Other evidence of his support for Greater Israel is the rate at which he has allowed illegal Israeli settlements to expand throughout the West Bank and Jerusalem. The Israeli numbers now exceed 500,000 in the West Bank, and 250,000 in Jerusalem. The complications these pose for reaching any two-state settlement are formidable. Given all these factors, any move down the mutual solution pathway is unlikely without a change to imaginative and constructive leadership in both countries.

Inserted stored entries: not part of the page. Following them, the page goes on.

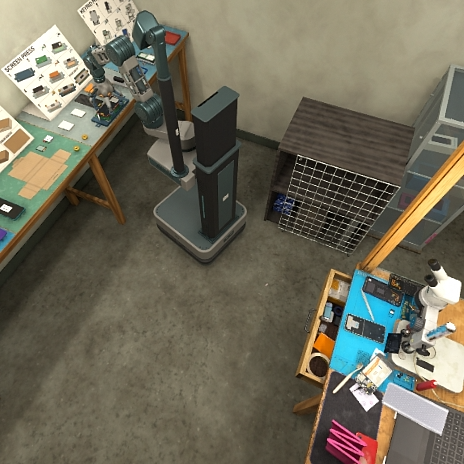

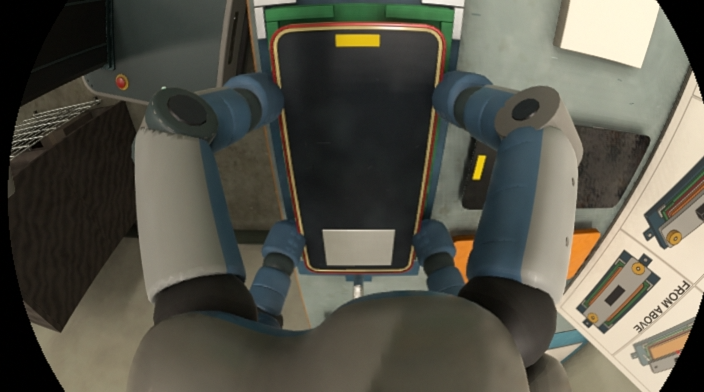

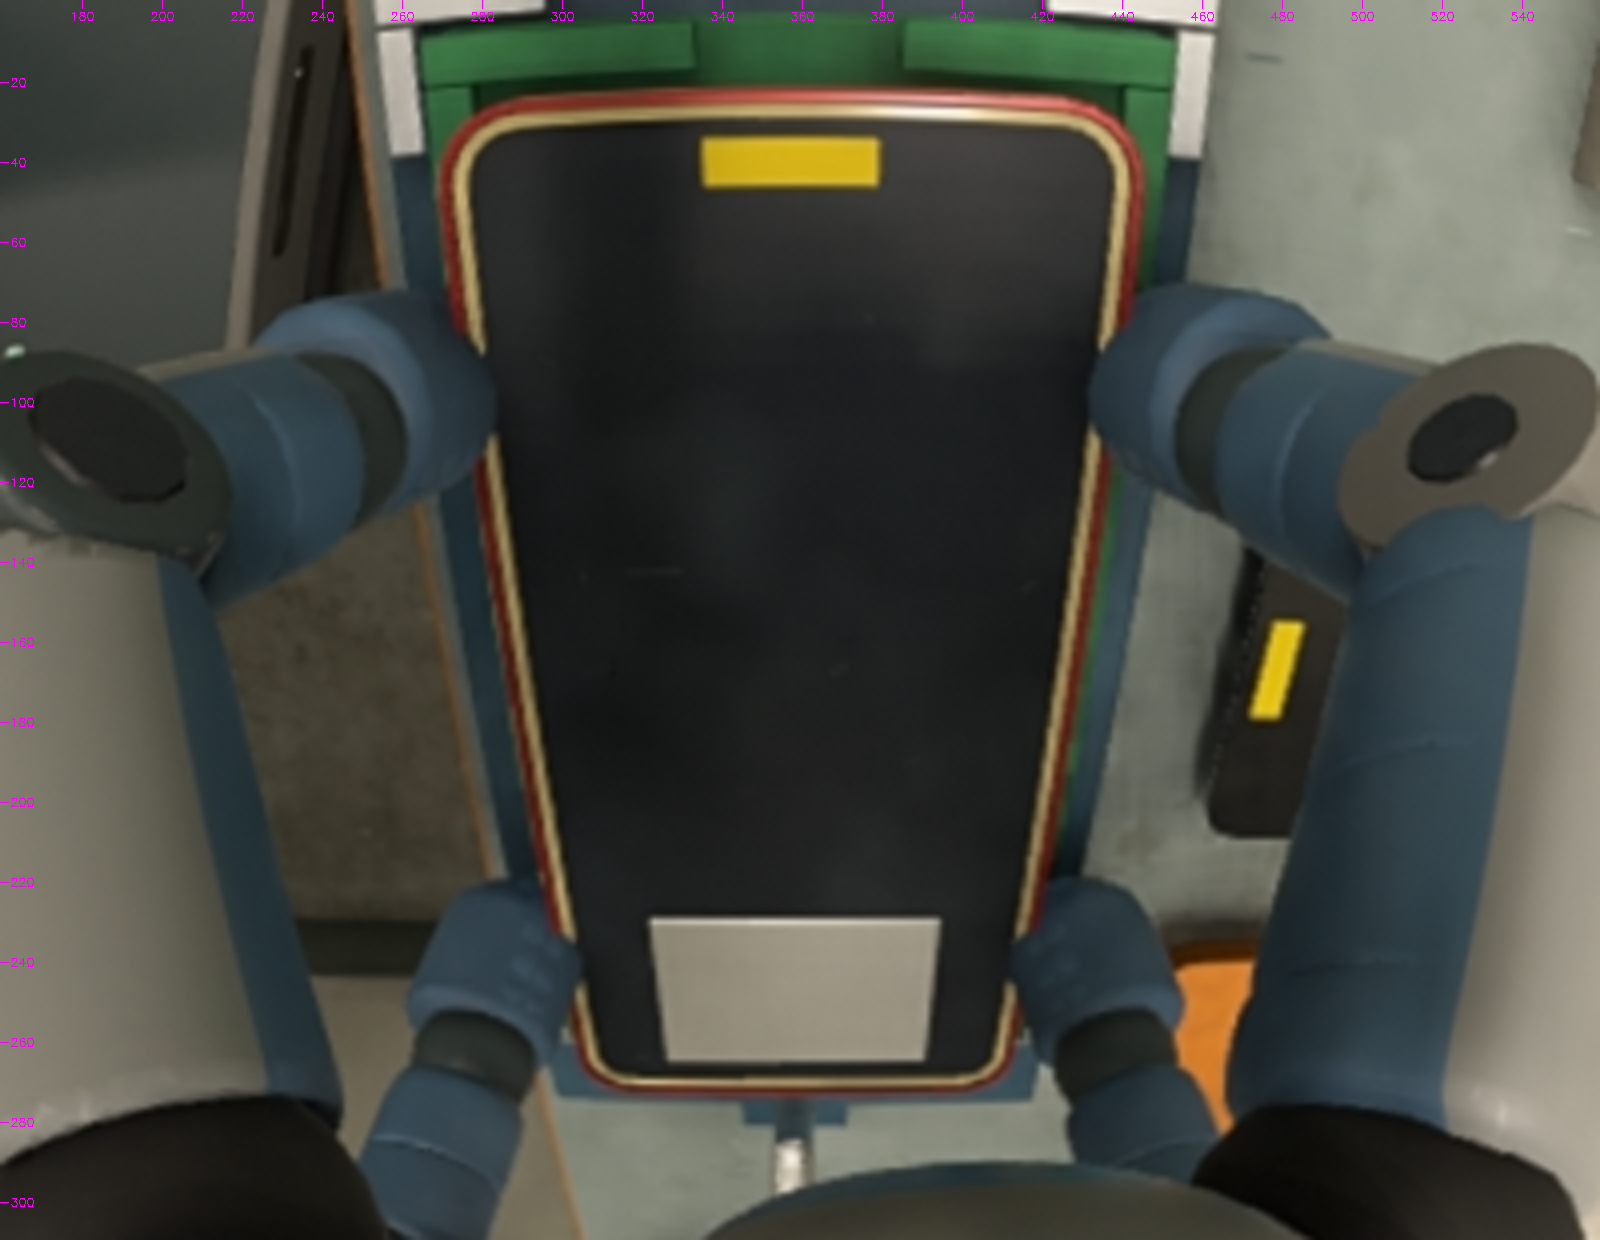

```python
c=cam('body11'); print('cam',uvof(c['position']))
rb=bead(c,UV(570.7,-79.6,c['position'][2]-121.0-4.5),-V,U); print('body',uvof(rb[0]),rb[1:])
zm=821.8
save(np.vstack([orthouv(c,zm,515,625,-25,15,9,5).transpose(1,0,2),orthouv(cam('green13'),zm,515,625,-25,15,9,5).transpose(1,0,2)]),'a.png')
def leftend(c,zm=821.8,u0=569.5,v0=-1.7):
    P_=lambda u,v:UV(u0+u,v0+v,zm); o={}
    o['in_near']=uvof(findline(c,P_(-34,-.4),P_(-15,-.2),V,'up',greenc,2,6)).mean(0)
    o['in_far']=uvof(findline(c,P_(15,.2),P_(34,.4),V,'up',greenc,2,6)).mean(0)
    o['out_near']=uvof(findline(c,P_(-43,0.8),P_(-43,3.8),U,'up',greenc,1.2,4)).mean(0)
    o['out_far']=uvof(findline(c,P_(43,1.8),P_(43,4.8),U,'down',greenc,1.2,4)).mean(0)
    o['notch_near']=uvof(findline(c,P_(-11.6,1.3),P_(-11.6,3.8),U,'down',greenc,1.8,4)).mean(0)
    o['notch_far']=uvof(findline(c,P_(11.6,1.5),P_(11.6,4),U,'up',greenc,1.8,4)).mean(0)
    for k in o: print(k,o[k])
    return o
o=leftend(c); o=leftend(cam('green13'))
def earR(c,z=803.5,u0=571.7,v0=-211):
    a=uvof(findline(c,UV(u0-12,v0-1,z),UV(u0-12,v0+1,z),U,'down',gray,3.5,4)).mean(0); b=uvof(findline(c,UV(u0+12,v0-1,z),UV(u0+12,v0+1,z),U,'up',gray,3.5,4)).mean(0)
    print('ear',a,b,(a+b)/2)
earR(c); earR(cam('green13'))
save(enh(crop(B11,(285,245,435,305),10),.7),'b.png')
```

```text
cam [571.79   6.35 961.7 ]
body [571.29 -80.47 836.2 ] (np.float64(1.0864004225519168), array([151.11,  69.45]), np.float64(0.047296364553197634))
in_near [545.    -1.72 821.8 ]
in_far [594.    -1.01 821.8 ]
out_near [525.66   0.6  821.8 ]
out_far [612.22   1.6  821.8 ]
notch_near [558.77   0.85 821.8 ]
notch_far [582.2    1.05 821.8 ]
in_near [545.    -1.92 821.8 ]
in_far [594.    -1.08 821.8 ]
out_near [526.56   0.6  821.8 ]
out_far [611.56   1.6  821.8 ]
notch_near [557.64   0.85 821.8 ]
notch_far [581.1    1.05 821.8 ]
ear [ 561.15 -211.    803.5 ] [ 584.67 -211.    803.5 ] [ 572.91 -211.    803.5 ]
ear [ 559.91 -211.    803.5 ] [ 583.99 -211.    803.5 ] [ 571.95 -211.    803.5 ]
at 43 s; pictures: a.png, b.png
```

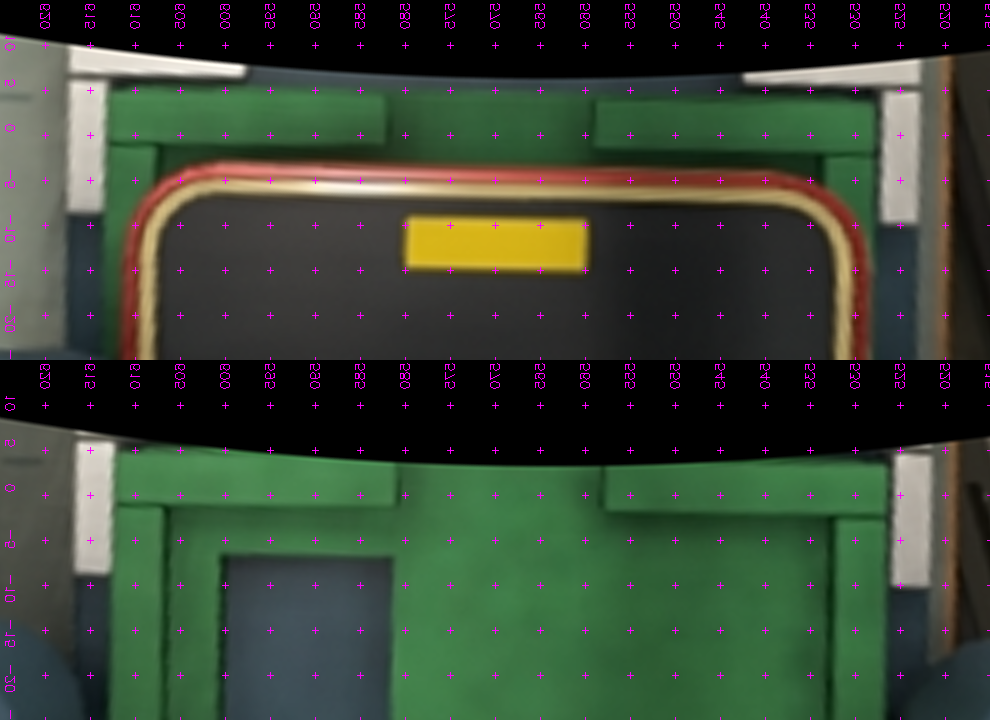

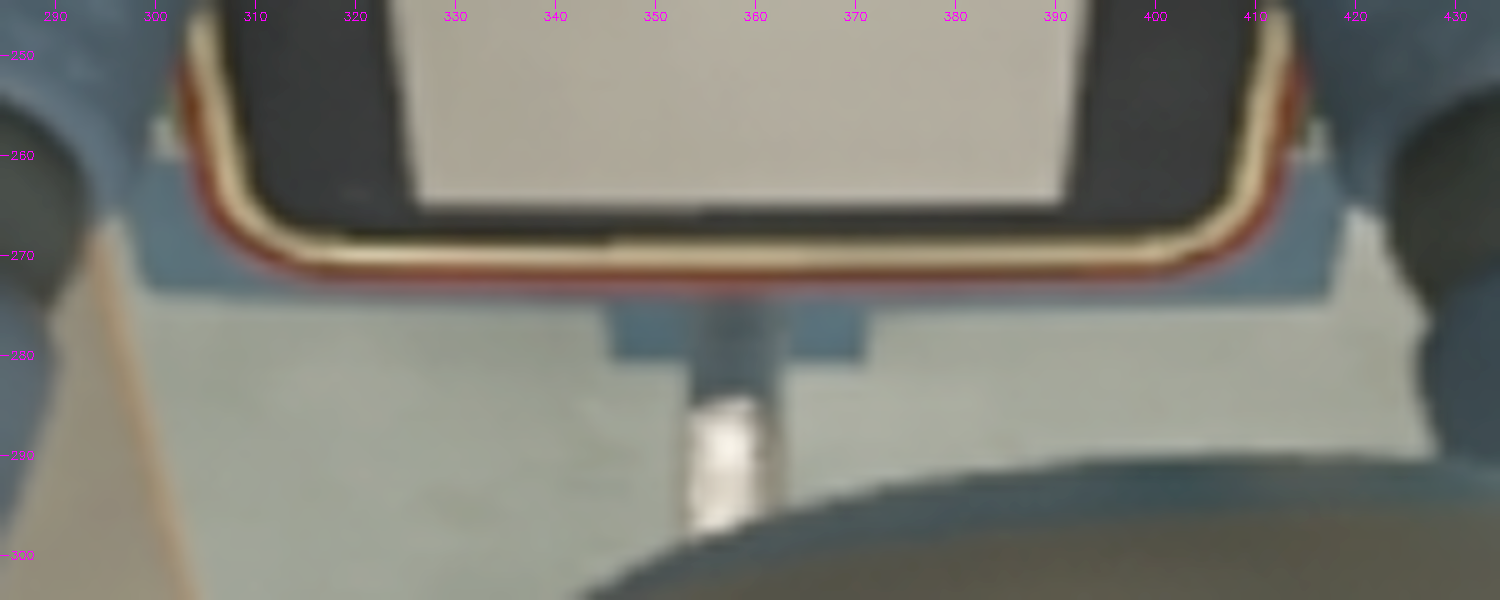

All this has implications for Australian policy, and national unity. Successive Australian governments, including Foreign Minister Penny Wong in her speech to the UNGA on 28 September, have identified our commitment to domestic and international peace, humanitarianism, justice, the rules of law, and opposition to extremism and violence in a multicultural environment. Importantly, all Australian citizens have the right to express different views within these policy parameters, but not if those actions incite violence.

Domestically, emotions, prejudice, and misinformation about the Middle East have been rampant, and it’s clear some writers and protestors are unsure what they are writing or protesting about. Opposing Israeli or Palestinian government policies or actions does not automatically mean supporting antisemitism or islamophobia. Being pro-Palestine does not mean being pro-Hamas, and similarly, Australia’s support to recognise Palestine’s full membership to the UN does not mean rewarding Hamas.

The Middle East is not going to settle down anytime soon. Nor, as Wong said, will Australia be a central player in that settlement. Yet it’s important that, despite domestic and international differences, we are informed players and can contribute constructively, and minimize the dangers of disunity.

This article was published by the Australian Institute for International Affairs.